Não são os partidos da esquerda. Ao se tomar estas decisões, estamos a correr o risco de os bancos baseados em Portugal terem menos futuro que os bancos baseados noutros locais e geografias dentro da Europa. E portanto, a longo prazo, em vez de estarmos a criar mais riqueza, concorrência, competitividade e empresas mais fortes em Portugal, não o estamos a fazer.

Mas compreende que para o cidadão comum, por um lado é difícil de entender porque há tanto dinheiro público a ser injectado na banca. E que é difícil entender porque cobram os bancos certos valores?
Olhe, tenho aqui a factura da EPAL. O facto de [como cliente] poder fazer um pagamento automático digital implica um investimento não só em infraestrutura mas em termos de segurança e de equipas que têm de acompanhar este processo. Como qualquer serviço, tem de ter o seu pagamento. Como disse, nós [no BCP] tentamos fazer isto em termos de pacotes. Mas estou aqui a ver a minha factura da água: de água, gastei 15 euros. Quota de serviço, 11 euros. Depois, para a Câmara, são15 euros. Para resíduos urbanos, mais nove euros. Para um adicional – que não diz mais nada a não ser “adicional” – mais três euros, depois taxas e IVA, com mais dois euros e por aí fora… ao todo, partindo de um consumo de água de 15 euros, paguei 57 euros. Este tipo de contrapartida existe em todos os sectores, em todos os formatos, sem discriminação.
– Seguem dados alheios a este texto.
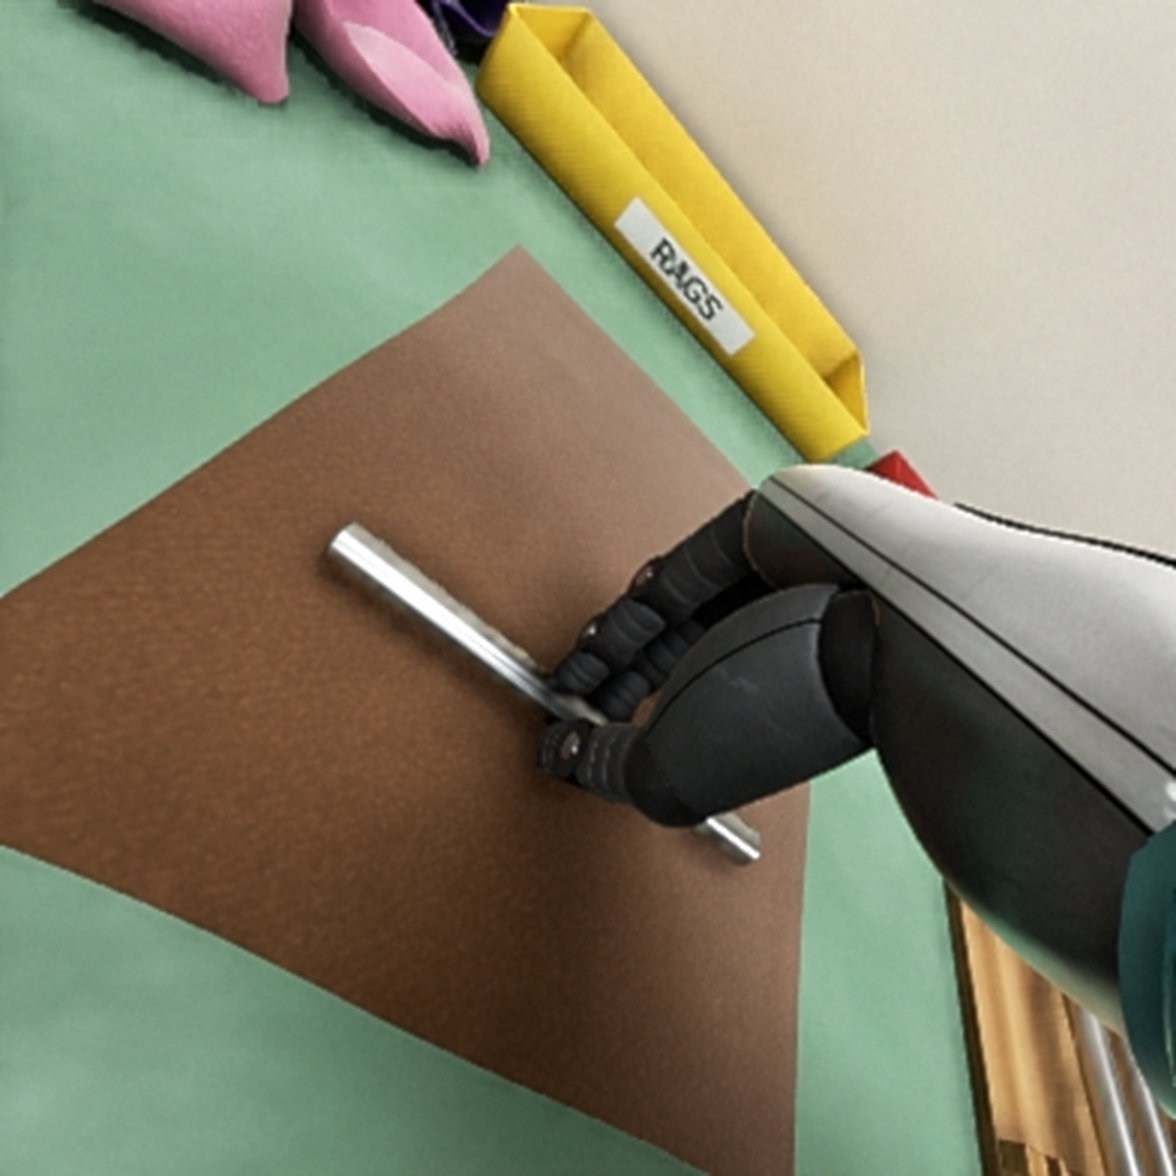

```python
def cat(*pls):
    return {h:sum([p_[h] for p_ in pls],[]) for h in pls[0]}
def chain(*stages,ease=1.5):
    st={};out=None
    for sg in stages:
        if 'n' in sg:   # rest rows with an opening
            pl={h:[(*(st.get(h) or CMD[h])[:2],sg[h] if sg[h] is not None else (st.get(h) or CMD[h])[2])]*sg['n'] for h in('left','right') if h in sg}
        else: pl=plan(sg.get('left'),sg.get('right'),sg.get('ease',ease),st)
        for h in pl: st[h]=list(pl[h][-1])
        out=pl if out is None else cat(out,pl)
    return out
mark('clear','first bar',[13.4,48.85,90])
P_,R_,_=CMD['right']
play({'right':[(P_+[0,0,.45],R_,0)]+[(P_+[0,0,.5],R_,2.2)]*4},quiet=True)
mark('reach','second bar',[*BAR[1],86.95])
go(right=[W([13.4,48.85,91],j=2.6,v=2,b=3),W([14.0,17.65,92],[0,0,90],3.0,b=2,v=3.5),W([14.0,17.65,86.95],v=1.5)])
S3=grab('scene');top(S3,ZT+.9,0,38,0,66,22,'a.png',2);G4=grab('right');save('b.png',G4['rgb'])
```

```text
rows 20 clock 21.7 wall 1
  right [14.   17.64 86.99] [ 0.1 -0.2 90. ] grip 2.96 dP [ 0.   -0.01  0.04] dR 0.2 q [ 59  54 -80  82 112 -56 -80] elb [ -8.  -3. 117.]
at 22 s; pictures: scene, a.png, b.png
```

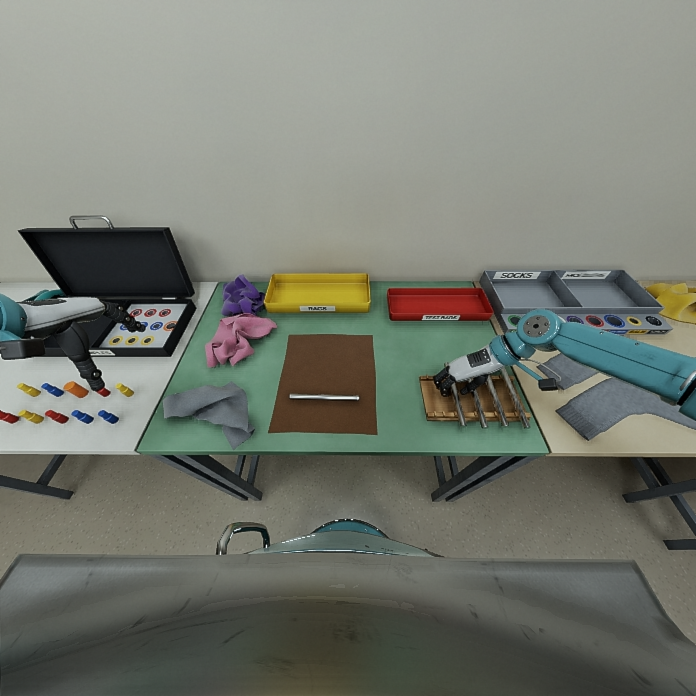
Quando o cliente tem um cartão ou tem homebanking, nós temos de ter um conjunto de investimentos significativos – é nos exigido isso – para mantermos a infraestrutura actualizada, segura e controlada. E portanto isso tem de ter uma contrapartida. Podemos fazer com que isto tenha um peso maior de entidades exteriores, no estrangeiro, não tem problema algum, mas para isso teremos de transferir emprego, riqueza e capacidade, para fora.

A consolidação entre bancos, que permitira uma maior racionalização de estruturas, não seria uma solução para esses desafios?
É uma boa pergunta, mas sobre isso não vou falar.

E a nível de corte de custos?
Todos os bancos têm de fazer um esforço significativo para serem eficientes. Todos os bancos. Não há ninguém que escape a isso. O próprio BCE diz que os bancos têm de ir para um novo patamar de eficiência, por causa, entre outras razões, do nível de taxas de juro negativo. Esse é outro tema. Não é só nas comissões. Também no nível das taxas de juro temos uma situação de partida mais negativa do que os nossos concorrentes. E portanto também aí não temos vantagens face aos outros bancos europeus, devido a restrições ativas que temos. Como diz com toda a razão o Dr. Miguel Maya, que é o CEO e tem a presidência executiva deste banco, não passou pela cabeça de ninguém debitar taxas de juro negativas nos depósitos dos nossos clientes, sejam eles residenciais ou empresariais, de pequena ou média dimensão. Não faz sentido nenhum pensar nisso. Agora, não podemos é ter empresas internacionais de grande dimensão a pôr depósitos em Portugal porque lá fora podem ser cobrados e em Portugal não podem ser cobrados. Coloca-nos numa situação de desvantagem a nível de taxas de juro. Dito isto, o BCE diz [aos bancos] que têm de melhorar a eficiência. Melhorar a eficiência é aumentar o negócio – que é o que estamos a fazer – e controlar custos.

As medidas que estão em cima da mesa vão tornar ainda mais necessário esse foco na eficiência?
Contrariamente ao que foi dito, não tem nada a ver com uma forma de pressão sobre ninguém. Não há nada, não há mesmo. Sou português, sempre trabalhei em Portugal e tenho um foco muito claro que é não deixar que este país deixe de ter empresas com dimensão e de valor acrescentado significativo. Portanto o que me pesa, neste processo, é estarmos a criar condições mais gravosas para quem está cá e para o negócio que é feito cá, do que para o negócio que é feito fora, em sistema concorrencial. Se fosse um sistema monopolista, oligopolista, diria que entendia. Mas não é o caso. Portanto, deixem-nos trabalhar e não coloquem no mercado europeu condições que são mais gravosas para serviços realmente prestados. Se houver situações de serviços não prestados cobrados, entendo que nesse caso o regulador – o Banco de Portugal – tem condições para atuar. Mais legislação torna as coisas mais complexas.